Facing Corrupt Contractors in Afghanistan
November 28th, 2011
November 28th, 2011
In June of this year, the U.S. Senate published a report evaluating U.S. foreign assistance to Afghanistan that emphasizes the unsustainability of the current foreign assistance strategy. Of particular interest is the key point that the “U.S. government relies heavily on contractors in Afghanistan, but multiple reports have raised alarms about the lack of robust oversight and accountability for multi-billion dollar investments.” The reality is that when these private companies are found guilty of corruption, the consequences, if any, are low. Bennett-Fouch Associates and K5 Global allegedly left Afghanistan abruptly while owing their subcontractors two million dollars in 2010, and it took almost a year for the U.S. government just to suspend them.

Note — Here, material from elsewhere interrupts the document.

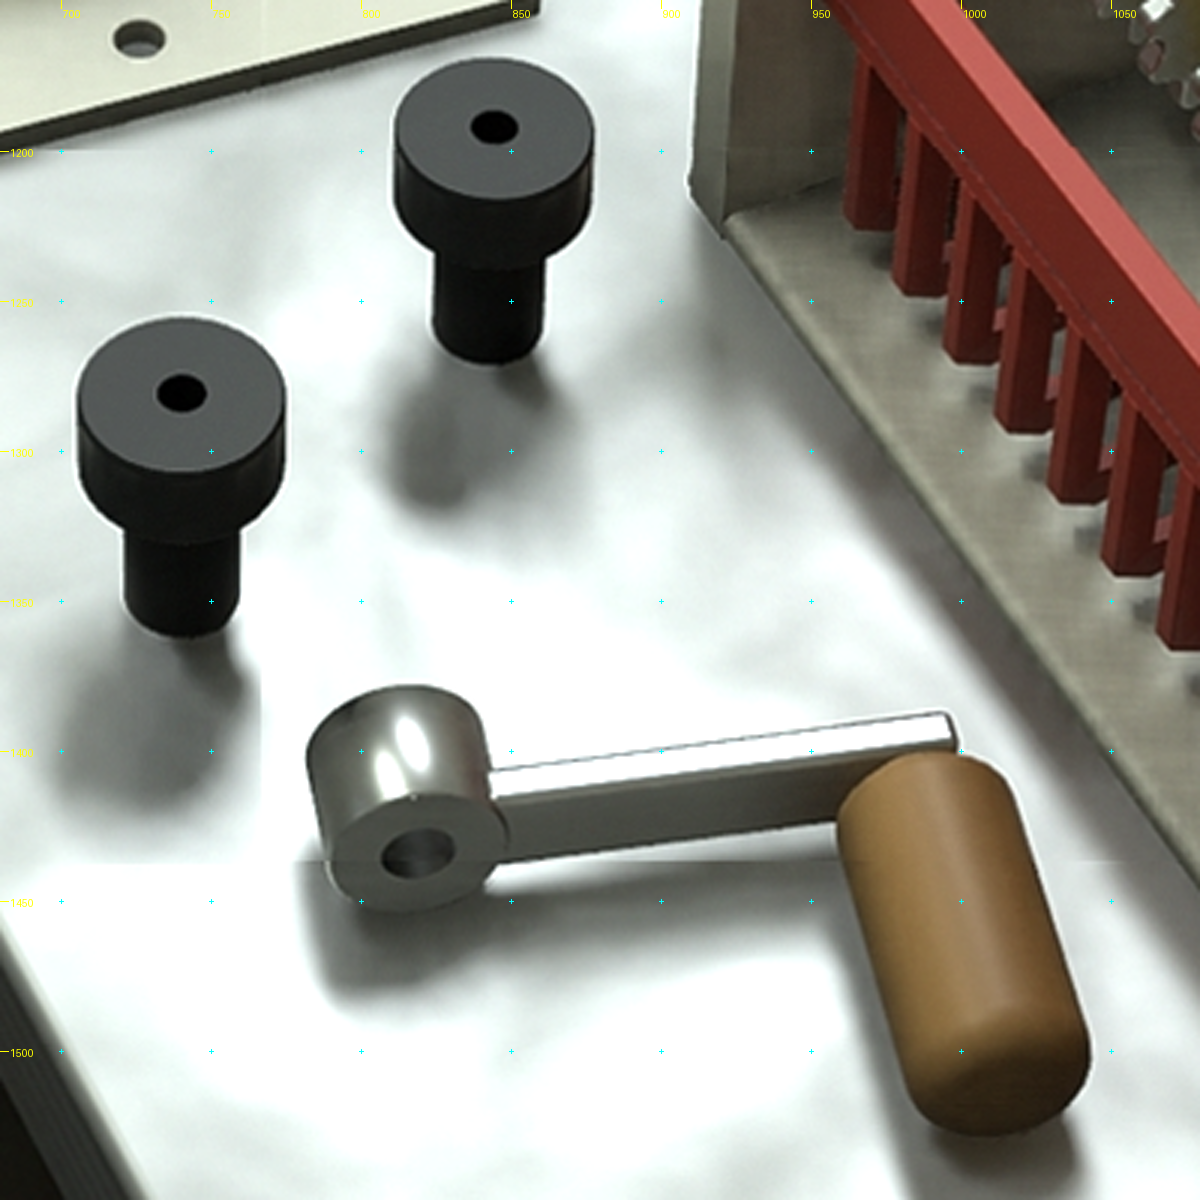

This list continues with the Watan Group and the Louis Berger Group Inc. accused of wrongdoings; both companies are still currently working in Afghanistan.
These examples go a long way toward demonstrating a close and questionable relationship between private companies and governments, but what is the bigger picture?

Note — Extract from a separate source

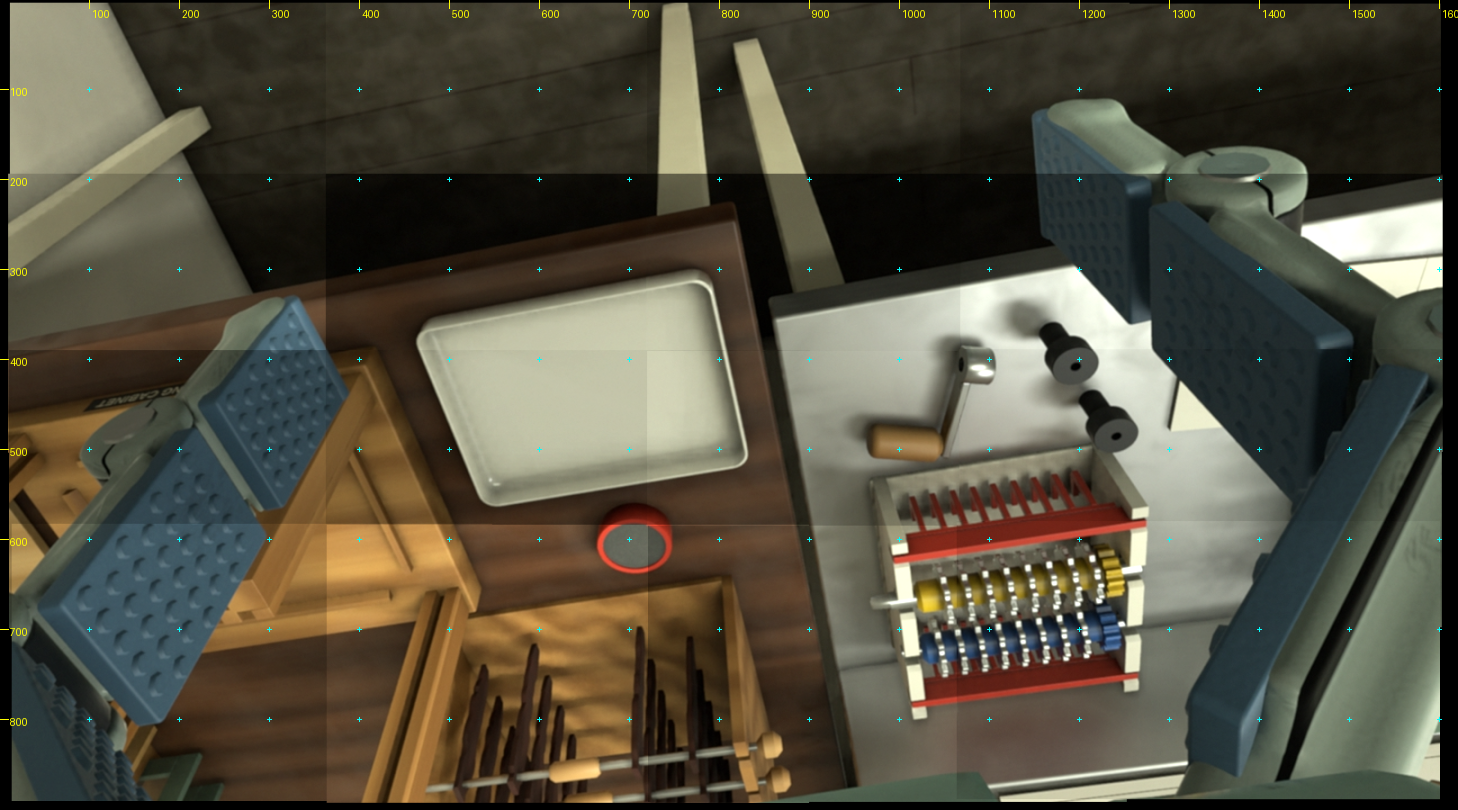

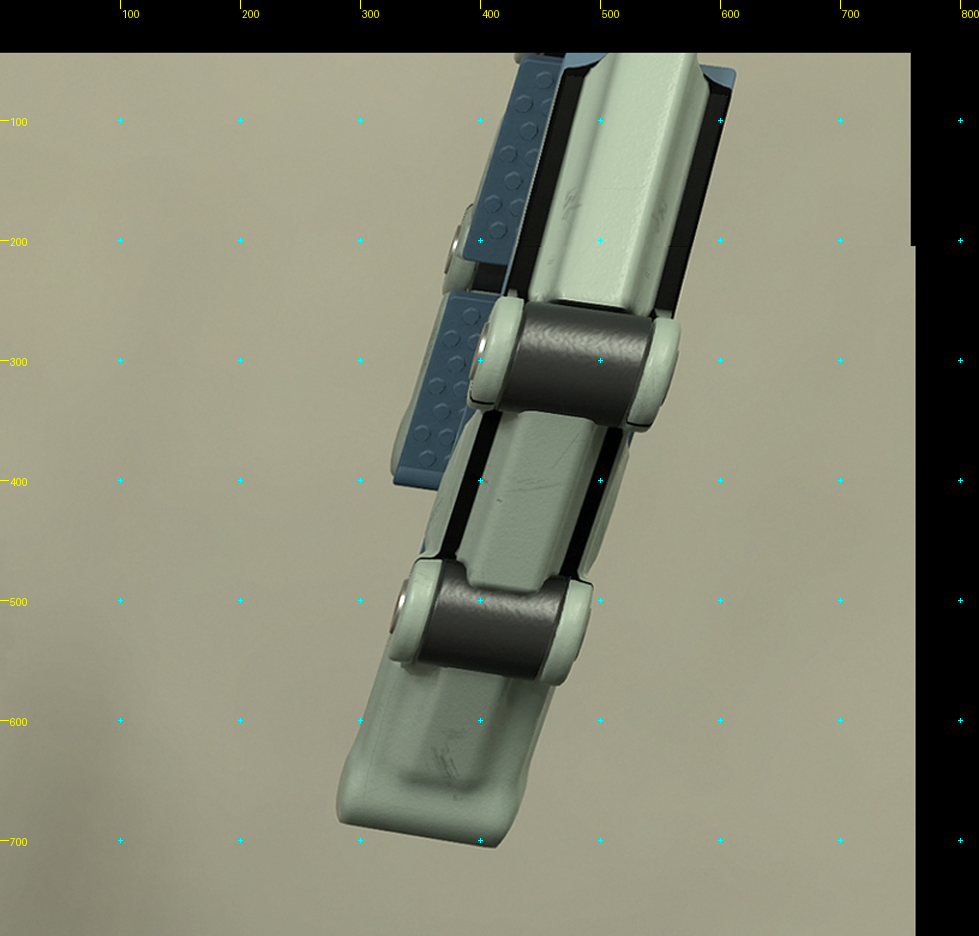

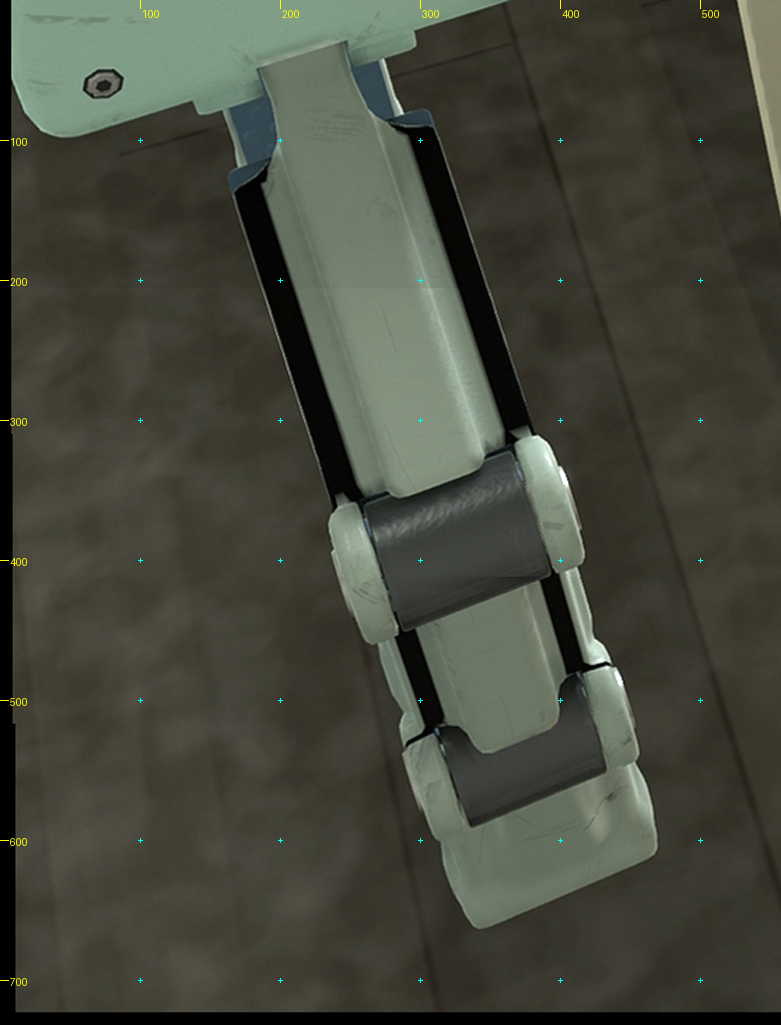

Many reconstruction projects in Afghanistan fall to dust a few years after their inauguration due to poor quality material, corruption, lack of oversight and continuous control monitoring. Average people in the countryside get roofs that leak, bricks that crumble and maintenance costs that are completely unsustainable. The typical response from the West tends to be to look at the Afghan government for solutions. While it is true that Afghanistan suffers from weak governance structures, low budget execution and high corruption, these are not the only contributors to Afghanistan’s problems. The international private companies that acquire development contracts and operate outside the realms of transparency and beneficiary accountability are also a large part of the problem. The Afghan citizens, who should be the first priority, are dismissed from their own development process. Contracts are signed in the U.S. where only American jurisdiction applies, and the agencies responsible for holding these companies accountable are the farthest away from the problems.

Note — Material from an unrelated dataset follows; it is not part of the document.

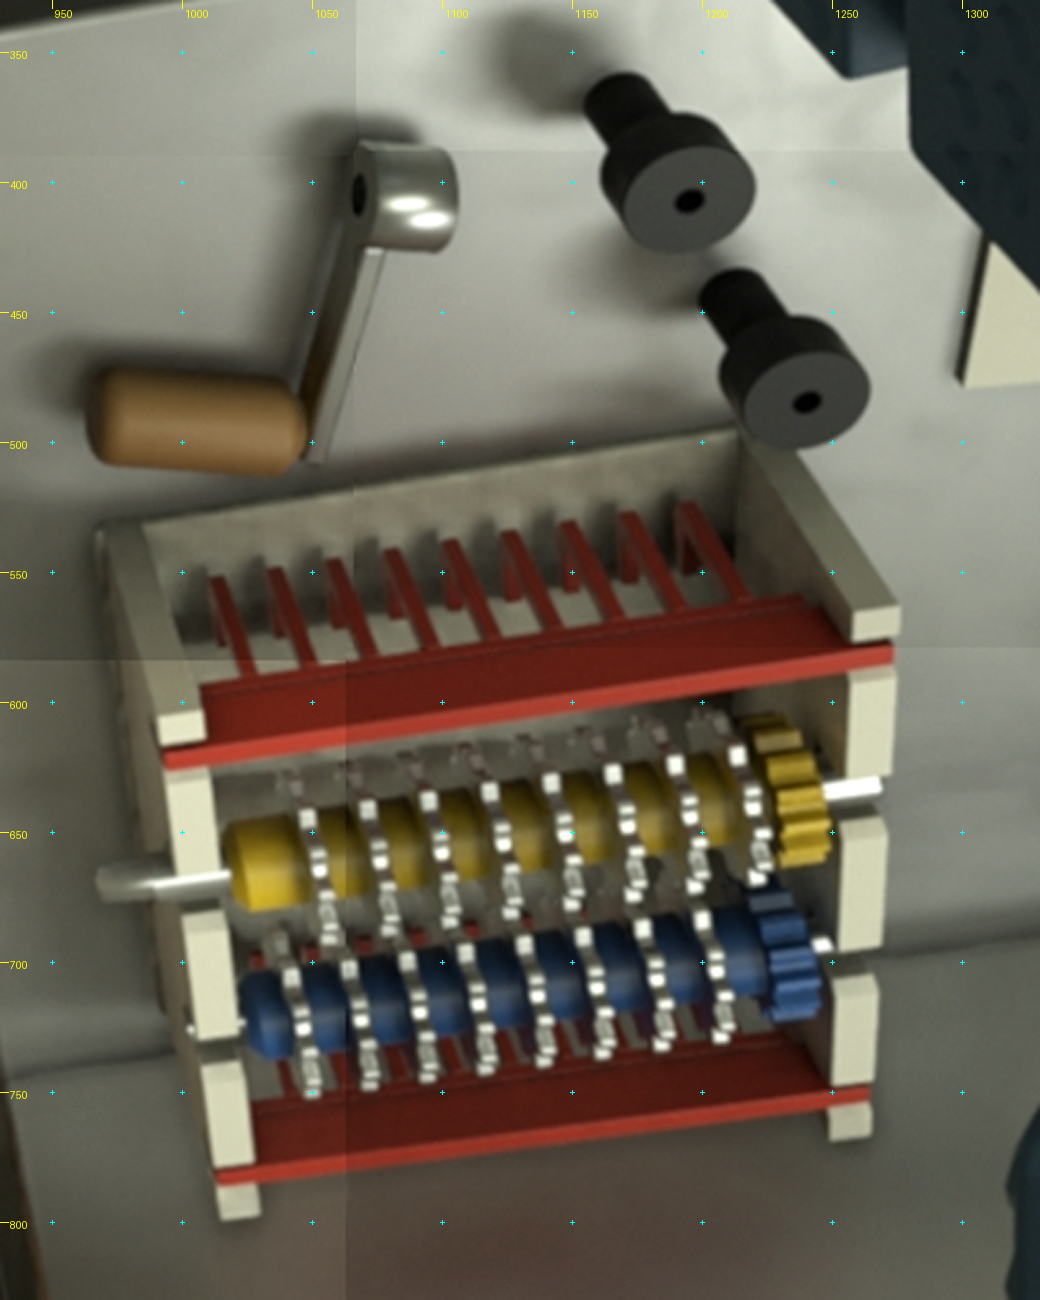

In developed countries, fraud and embezzlement can damage the financial and investment systems resulting in a weaker economy. In developing countries, it can result in prioritization of the few and abuse of power and resources channeled through traditional power structures. In humanitarian situations, the failure of aid programs can also result in renewed conflict and war as grievances and mistrust are high. Ultimately, the failure to hold these private companies accountable is counterproductive to the goals behind foreign aid disbursement.